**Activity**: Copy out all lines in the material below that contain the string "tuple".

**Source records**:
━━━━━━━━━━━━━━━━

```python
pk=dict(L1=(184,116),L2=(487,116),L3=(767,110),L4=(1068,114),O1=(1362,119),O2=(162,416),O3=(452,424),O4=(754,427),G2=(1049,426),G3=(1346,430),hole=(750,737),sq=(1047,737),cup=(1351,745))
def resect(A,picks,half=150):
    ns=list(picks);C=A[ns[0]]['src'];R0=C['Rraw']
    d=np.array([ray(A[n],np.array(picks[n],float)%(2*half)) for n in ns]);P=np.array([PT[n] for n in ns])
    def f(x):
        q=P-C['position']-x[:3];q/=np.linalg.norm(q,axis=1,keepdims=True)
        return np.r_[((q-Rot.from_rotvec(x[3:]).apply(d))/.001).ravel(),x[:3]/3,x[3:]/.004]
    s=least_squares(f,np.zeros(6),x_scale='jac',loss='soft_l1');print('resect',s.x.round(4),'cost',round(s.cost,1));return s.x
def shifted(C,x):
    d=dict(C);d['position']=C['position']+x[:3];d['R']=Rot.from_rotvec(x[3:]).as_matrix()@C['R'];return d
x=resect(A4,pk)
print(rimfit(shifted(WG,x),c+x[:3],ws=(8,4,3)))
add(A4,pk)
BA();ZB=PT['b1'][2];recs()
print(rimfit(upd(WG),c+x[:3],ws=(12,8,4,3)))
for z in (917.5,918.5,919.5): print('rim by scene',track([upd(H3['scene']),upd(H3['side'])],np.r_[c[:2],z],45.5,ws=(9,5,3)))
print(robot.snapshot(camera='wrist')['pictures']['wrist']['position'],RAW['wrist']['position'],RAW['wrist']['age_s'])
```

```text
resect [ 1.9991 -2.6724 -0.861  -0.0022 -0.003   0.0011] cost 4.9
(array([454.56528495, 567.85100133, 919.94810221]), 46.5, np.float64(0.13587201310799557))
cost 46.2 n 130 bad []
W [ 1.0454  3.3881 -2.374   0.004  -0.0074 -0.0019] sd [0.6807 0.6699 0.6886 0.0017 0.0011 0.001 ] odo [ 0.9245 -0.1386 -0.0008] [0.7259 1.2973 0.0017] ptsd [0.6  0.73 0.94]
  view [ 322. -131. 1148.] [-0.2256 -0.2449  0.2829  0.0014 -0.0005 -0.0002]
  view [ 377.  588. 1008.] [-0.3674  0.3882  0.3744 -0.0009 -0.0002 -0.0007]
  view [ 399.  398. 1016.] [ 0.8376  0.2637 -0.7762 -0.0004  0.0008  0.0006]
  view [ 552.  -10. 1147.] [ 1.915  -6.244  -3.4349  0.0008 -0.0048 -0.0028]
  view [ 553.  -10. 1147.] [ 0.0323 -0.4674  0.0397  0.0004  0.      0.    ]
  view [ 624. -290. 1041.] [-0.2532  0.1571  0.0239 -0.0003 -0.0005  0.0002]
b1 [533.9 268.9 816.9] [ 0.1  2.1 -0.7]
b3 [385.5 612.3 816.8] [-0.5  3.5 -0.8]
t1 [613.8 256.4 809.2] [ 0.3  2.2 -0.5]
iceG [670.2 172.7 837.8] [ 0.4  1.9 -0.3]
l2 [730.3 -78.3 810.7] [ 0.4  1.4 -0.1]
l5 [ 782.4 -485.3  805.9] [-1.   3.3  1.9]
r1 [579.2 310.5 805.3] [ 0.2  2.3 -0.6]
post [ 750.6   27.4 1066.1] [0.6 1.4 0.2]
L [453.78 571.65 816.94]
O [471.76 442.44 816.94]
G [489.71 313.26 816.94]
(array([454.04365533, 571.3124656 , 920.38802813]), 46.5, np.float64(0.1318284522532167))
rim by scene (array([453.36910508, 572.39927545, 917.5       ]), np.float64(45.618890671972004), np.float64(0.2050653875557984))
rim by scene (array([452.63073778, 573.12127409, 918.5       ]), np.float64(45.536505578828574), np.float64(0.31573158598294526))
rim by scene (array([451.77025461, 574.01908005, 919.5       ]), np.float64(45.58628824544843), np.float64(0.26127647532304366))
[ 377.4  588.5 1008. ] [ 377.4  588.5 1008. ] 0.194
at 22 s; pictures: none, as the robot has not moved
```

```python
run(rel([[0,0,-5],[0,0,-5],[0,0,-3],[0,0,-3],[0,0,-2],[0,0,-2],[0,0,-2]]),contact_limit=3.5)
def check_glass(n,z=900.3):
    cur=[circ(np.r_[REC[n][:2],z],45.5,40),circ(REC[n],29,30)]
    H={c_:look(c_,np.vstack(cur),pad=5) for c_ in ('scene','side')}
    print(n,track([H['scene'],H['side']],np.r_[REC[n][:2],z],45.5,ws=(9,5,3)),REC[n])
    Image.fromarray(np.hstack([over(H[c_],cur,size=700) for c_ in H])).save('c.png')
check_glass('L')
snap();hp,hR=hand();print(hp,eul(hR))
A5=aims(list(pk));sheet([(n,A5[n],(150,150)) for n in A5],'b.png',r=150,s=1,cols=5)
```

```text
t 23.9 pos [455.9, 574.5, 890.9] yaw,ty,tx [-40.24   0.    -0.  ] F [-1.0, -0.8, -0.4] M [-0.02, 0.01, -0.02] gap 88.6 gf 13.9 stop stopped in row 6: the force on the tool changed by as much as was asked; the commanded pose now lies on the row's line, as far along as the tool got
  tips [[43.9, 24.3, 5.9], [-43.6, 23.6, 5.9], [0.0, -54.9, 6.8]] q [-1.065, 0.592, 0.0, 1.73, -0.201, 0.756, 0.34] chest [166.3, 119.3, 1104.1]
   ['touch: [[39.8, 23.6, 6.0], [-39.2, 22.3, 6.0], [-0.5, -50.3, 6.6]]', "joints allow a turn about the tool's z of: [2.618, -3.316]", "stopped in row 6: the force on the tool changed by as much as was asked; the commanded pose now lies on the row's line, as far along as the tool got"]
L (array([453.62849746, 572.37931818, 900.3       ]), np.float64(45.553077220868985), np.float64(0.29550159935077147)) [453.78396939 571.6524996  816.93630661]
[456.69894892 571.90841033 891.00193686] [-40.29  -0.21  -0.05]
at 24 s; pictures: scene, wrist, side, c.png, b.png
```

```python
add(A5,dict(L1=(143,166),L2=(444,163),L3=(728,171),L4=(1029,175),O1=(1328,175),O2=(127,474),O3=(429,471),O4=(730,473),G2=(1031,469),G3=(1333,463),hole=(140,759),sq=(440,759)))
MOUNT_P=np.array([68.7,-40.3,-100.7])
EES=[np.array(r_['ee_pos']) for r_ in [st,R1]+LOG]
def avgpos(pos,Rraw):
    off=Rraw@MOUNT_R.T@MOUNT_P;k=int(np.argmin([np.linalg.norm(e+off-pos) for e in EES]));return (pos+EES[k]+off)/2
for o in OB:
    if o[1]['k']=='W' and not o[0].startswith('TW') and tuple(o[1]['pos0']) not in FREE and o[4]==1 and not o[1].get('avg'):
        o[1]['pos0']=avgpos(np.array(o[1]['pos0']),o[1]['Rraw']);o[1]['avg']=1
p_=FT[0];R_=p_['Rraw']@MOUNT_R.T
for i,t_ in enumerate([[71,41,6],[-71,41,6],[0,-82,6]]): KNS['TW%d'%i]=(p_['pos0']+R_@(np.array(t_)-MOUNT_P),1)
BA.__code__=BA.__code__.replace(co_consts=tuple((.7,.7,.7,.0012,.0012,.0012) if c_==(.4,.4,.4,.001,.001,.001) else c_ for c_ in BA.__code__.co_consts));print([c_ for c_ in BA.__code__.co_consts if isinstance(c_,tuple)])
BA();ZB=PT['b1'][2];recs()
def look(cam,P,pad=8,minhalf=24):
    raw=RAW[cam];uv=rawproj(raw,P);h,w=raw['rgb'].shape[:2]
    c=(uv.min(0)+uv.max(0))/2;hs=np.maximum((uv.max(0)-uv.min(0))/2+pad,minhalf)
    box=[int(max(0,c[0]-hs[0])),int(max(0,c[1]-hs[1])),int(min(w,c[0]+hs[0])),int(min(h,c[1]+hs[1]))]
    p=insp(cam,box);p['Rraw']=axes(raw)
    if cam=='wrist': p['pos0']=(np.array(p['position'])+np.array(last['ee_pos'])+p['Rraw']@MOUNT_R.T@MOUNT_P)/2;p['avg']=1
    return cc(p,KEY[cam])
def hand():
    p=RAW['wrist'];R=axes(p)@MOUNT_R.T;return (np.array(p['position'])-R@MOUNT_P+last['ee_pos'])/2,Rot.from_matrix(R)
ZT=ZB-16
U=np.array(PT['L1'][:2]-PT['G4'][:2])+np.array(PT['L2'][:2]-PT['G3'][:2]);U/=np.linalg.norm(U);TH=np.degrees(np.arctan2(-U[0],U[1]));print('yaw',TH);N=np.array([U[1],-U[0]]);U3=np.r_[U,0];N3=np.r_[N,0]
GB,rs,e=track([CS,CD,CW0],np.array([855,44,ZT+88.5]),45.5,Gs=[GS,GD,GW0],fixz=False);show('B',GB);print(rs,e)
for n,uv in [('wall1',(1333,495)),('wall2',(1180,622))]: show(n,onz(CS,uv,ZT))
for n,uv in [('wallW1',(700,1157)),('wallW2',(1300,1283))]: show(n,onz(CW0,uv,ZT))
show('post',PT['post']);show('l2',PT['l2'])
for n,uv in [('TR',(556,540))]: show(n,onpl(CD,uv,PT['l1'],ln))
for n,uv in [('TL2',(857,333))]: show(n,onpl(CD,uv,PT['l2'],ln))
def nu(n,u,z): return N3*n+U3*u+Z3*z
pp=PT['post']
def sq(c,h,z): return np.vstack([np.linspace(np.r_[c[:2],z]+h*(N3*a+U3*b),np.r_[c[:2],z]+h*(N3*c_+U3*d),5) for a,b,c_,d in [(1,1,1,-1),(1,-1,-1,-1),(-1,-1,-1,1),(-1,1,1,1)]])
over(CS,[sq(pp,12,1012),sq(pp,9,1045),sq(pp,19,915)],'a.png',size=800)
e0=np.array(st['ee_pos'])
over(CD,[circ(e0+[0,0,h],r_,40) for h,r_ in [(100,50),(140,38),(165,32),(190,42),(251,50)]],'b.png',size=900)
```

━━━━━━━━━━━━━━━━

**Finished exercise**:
    if o[1]['k']=='W' and not o[0].startswith('TW') and tuple(o[1]['pos0']) not in FREE and o[4]==1 and not o[1].get('avg'):
BA.__code__=BA.__code__.replace(co_consts=tuple((.7,.7,.7,.0012,.0012,.0012) if c_==(.4,.4,.4,.001,.001,.001) else c_ for c_ in BA.__code__.co_consts));print([c_ for c_ in BA.__code__.co_consts if isinstance(c_,tuple)])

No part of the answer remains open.